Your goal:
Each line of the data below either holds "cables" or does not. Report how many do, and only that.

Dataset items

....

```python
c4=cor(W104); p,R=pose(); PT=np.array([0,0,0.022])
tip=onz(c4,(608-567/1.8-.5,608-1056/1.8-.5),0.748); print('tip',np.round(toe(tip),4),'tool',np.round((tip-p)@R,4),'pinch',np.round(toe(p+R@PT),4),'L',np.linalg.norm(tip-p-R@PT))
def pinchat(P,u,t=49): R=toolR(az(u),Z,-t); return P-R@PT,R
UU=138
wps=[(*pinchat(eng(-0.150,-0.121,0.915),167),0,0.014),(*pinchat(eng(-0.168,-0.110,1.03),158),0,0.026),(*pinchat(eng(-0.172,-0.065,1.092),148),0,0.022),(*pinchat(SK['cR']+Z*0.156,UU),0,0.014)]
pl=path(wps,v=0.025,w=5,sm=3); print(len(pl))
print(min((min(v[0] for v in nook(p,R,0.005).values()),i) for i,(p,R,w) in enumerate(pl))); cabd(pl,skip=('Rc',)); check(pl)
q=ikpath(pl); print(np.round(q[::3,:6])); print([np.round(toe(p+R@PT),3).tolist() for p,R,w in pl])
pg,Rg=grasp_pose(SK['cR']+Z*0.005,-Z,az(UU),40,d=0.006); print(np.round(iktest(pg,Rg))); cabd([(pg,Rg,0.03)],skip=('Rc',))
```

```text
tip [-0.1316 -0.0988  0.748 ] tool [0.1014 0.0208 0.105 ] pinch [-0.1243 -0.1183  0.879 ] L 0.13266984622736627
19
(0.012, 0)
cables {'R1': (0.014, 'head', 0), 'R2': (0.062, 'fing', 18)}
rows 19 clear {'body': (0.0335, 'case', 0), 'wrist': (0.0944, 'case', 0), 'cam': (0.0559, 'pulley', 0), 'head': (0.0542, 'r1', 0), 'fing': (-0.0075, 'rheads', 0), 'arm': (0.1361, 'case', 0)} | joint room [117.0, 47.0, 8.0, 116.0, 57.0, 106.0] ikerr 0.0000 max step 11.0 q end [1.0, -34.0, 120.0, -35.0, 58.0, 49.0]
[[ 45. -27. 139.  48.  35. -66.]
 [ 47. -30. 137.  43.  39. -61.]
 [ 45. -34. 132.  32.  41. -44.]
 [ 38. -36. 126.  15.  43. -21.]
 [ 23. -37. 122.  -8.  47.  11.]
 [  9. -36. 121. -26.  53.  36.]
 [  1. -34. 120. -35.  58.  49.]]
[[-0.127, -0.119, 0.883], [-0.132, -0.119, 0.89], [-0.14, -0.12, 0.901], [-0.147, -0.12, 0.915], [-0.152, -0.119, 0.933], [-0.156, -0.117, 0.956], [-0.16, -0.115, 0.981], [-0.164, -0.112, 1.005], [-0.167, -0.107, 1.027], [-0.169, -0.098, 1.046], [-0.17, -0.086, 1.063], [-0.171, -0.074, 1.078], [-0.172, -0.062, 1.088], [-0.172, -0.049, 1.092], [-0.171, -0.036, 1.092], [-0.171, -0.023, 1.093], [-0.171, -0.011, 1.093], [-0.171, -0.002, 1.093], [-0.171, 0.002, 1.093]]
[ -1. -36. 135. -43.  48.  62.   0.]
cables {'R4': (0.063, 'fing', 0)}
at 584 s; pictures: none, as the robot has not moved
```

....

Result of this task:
2